AI AssistantExperiments

Experiments

Run A/B tests on your playbooks to find out which version drives better outcomes — and make decisions based on real data, not guesswork.

Test your playbooks before you commit

Experiments (at AI Assistant > Experiments) let you compare two versions of a playbook side by side to see which one performs better in real conversations.

Instead of guessing whether a change to your playbook will help or hurt, you can run a controlled test, measure the results, and make a data-driven decision.

When to run an experiment

Experiments are most useful when you're considering a change that could meaningfully affect outcomes. Good candidates include:

  • Changing the opening message in a lead qualification playbook
  • Testing a more direct vs. a more conversational approach
  • Trying a different sequence of questions to improve completion rates
  • Testing whether offering a demo early vs. late in the conversation affects conversion

If you're making a small, low-risk change (like fixing a typo), you don't need an experiment — just publish the update.

Setting up an experiment

  1. Go to AI Assistant > Experiments and click Create Experiment.
  2. Give the experiment a name (e.g., "Lead Qual - Direct vs. Conversational").
  3. Select the Playbook you want to test.
  4. Define your two variants:
    • Variant A — Usually the current version (your control).
    • Variant B — The version with your proposed change.
  5. Set the Traffic Split — how much of the incoming traffic each variant receives. A 50/50 split is standard, but you can weight it differently if you want to limit exposure to an untested version.
  6. Define your Success Metric — what you're measuring. Options typically include:
    • Playbook completion rate
    • Handoff rate (lower is usually better)
    • Lead qualification rate
    • Conversation resolution rate
  7. Click Start Experiment.

Reading the results

As conversations flow through the experiment, Autoch.at tracks the performance of each variant. You can check the results at any time on the Experiments page.

The results show:

MetricWhat it tells you
ConversationsHow many conversations each variant has handled
Completion rateWhat percentage of conversations reached the playbook's goal
Handoff rateHow often each variant escalated to a human
Win probabilityA statistical estimate of which variant is performing better

Give your experiment enough time to collect statistically meaningful data before drawing conclusions.
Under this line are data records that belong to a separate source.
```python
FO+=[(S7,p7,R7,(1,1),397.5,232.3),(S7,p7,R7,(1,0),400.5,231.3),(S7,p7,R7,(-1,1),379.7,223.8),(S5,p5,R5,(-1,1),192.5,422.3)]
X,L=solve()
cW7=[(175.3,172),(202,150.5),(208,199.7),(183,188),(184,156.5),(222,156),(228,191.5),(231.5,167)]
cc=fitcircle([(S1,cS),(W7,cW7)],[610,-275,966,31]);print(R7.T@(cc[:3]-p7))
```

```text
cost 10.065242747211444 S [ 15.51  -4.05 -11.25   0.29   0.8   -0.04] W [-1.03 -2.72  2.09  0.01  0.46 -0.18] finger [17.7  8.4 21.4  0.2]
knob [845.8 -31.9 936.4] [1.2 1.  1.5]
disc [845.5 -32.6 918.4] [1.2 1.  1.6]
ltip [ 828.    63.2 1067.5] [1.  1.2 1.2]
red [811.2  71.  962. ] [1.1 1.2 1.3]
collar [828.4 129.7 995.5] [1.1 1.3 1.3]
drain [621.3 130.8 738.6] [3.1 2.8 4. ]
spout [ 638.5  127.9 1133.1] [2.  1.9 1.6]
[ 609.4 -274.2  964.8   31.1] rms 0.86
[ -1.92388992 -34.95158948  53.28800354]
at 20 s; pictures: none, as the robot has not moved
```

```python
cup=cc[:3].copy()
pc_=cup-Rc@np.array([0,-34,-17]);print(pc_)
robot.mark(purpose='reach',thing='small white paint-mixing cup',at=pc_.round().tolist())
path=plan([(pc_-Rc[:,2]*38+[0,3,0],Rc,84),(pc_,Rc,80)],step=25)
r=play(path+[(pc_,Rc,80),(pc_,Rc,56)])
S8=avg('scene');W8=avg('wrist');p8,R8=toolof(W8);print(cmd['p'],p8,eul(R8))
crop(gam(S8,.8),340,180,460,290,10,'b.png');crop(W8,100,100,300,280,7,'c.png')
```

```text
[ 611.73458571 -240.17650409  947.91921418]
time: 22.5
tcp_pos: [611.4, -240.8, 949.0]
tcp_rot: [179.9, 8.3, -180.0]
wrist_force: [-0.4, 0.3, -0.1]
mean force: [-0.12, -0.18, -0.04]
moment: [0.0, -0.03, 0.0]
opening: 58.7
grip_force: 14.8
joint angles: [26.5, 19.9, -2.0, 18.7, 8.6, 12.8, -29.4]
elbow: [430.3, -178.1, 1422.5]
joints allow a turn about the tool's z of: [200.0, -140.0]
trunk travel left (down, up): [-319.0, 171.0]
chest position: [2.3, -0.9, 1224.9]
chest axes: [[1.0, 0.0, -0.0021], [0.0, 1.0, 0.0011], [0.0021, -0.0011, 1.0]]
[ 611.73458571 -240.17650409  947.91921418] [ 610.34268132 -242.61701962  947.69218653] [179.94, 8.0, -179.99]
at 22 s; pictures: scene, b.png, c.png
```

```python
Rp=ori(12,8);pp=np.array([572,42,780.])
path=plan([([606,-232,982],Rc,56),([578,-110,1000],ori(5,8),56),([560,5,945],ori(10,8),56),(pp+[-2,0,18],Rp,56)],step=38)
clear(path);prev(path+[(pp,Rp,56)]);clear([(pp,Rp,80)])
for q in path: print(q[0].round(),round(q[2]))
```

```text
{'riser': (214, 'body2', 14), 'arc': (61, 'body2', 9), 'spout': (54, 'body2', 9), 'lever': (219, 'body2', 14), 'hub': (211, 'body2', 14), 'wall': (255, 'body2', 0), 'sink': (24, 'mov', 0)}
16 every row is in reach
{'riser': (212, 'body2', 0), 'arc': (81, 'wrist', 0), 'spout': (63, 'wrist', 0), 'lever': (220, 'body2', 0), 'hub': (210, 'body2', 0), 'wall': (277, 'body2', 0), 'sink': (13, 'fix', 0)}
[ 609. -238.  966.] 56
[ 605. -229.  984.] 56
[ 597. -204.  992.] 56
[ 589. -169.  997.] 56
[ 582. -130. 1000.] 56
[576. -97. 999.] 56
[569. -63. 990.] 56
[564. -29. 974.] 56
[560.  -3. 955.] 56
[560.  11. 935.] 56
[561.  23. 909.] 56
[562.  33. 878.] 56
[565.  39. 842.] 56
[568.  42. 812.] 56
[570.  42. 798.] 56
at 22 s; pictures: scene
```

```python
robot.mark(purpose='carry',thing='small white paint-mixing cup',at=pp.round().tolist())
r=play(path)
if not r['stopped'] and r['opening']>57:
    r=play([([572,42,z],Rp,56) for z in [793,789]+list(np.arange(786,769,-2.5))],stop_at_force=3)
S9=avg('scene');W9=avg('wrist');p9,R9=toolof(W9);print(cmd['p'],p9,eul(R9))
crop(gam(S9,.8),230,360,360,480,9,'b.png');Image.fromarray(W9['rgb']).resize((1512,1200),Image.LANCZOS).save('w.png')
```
A sample size of at least 100 conversations per variant is a good starting point for most use cases.

Applying the winning variant

Once you're confident in the results:

  1. Click Declare Winner on the variant you want to keep.
  2. Autoch.at will publish that variant as the active version of the playbook and stop the experiment.
  3. The losing variant is archived but not deleted — you can reference it later.

If the experiment is inconclusive (no clear winner), you can extend it to collect more data, or try a more significant change in a new experiment.